The latest Family Day Out, a regular family bonding event organised throughout the year by SAFRA, at various locations all over Singapore, took place both in the day and at night. Over the weekend of 3 and 4 Nov, SAFRA members and their family members were enthusiastic participants of two back-to-back events: the SAFRA Family Day Out Sports Carnival and Night Camp. Organised in conjunction with the Singapore River Festival for the first time, the events featured a whole host of entertaining carnival games and challenges, plenty of snacks and refreshments, plus giveaways and prizes galore up for grabs.
Starting from 3pm on 3 Nov, the Sports Carnival included a myriad of sports-themed carnival games, including an inflatable lifesized billiards table, table football, mini basketball games and a number of toy shooting galleries. Other fun activities could be found at handicraft stations, as children made badges, and created all kinds of crafts and souvenirs with their parents and extended family members. One of the many highlights was the Families for Life Obstacle Challenge, where 50 families attempted to race through an inflatable obstacle course in the fastest possible time.
Dinner and supper were provided for the Night Camp portion of festivities, which started around 5pm. There was a campfire held, a singand-cheer-along, a build-a-tent competition and a Family Night Trail Challenge, which brought participating families across the Singapore River precinct.
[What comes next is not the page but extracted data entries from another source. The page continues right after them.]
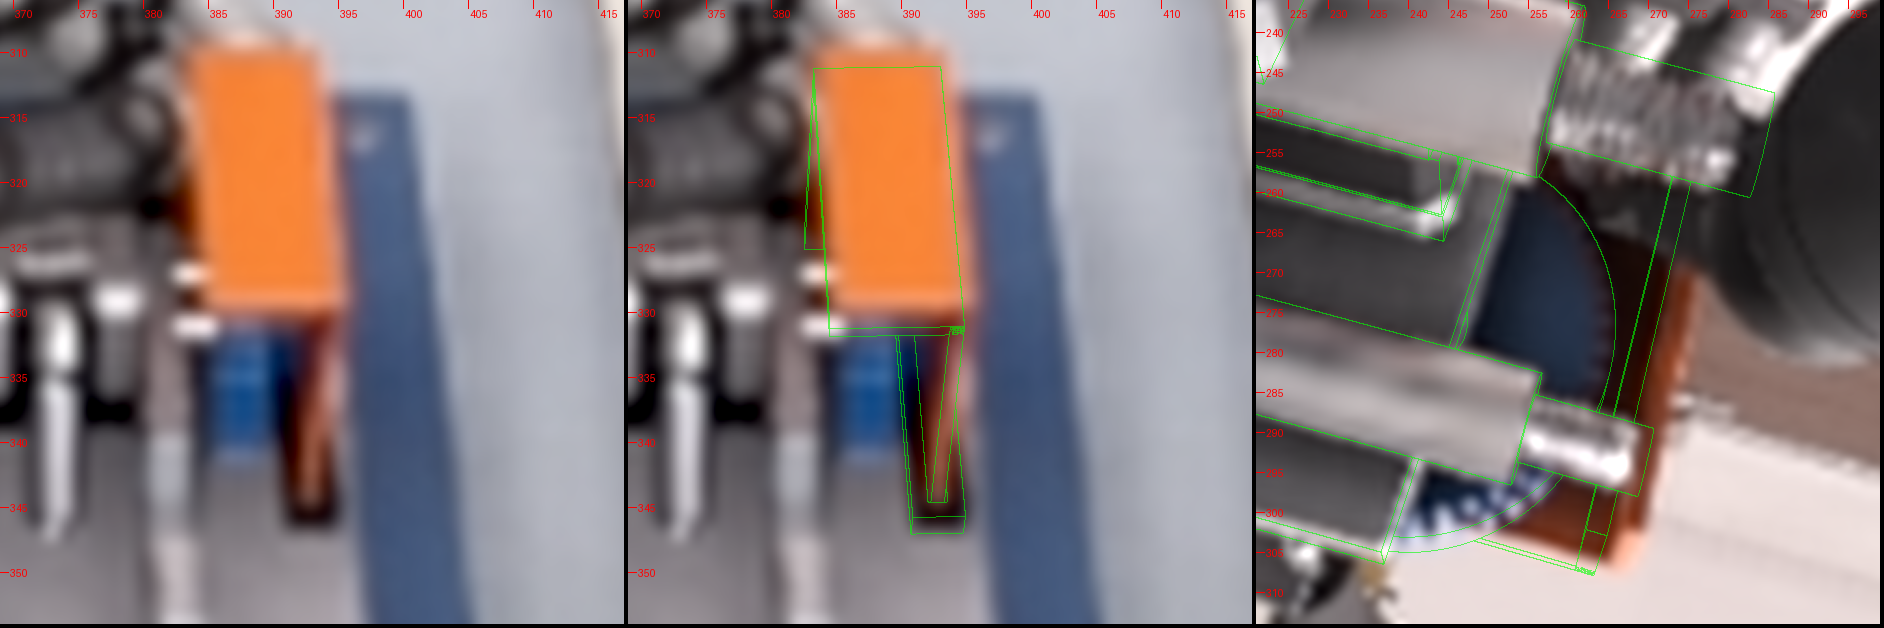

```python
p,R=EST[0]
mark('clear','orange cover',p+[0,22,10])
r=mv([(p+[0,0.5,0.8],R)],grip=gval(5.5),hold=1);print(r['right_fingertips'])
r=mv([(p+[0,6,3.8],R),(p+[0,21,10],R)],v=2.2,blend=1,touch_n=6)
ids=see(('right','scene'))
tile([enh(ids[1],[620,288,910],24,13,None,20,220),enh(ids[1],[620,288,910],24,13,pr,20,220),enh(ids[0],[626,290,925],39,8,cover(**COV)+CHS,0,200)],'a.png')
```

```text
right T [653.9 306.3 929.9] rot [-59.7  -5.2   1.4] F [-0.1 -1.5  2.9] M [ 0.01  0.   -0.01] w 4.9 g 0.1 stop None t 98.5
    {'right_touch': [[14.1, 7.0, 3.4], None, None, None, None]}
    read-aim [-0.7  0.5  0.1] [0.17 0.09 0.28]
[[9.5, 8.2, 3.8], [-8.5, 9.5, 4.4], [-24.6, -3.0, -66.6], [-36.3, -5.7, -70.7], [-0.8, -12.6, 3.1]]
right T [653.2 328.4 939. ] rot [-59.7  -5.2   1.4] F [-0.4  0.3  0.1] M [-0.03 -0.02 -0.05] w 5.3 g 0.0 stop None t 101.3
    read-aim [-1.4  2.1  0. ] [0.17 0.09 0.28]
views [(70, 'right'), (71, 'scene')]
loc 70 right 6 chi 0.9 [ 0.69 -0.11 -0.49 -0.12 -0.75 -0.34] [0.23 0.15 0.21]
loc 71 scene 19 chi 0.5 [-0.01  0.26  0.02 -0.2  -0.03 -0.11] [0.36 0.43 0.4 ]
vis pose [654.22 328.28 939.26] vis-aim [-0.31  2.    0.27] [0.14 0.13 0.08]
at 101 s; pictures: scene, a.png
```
At the Singapore River Festival was a night bazaar, an augmented reality zone, a live game show, an outdoor movie screening and street performances. After a good night’s sleep, participants woke up for a zumba workout at 7am before having breakfast and proceeding to break camp.
Families For Life
In our fast-paced society, with myriad distractions, it is increasingly difficult for parents to relate and speak to their children. Here are tips to prevent rifts and to help you raise caring and empathetic individuals:
1. Teach emotional literacy
Children must learn to understand nonverbal cues – facial expressions, gestures and voice tones – before they can empathise. Do your part to teach about emotions and feelings.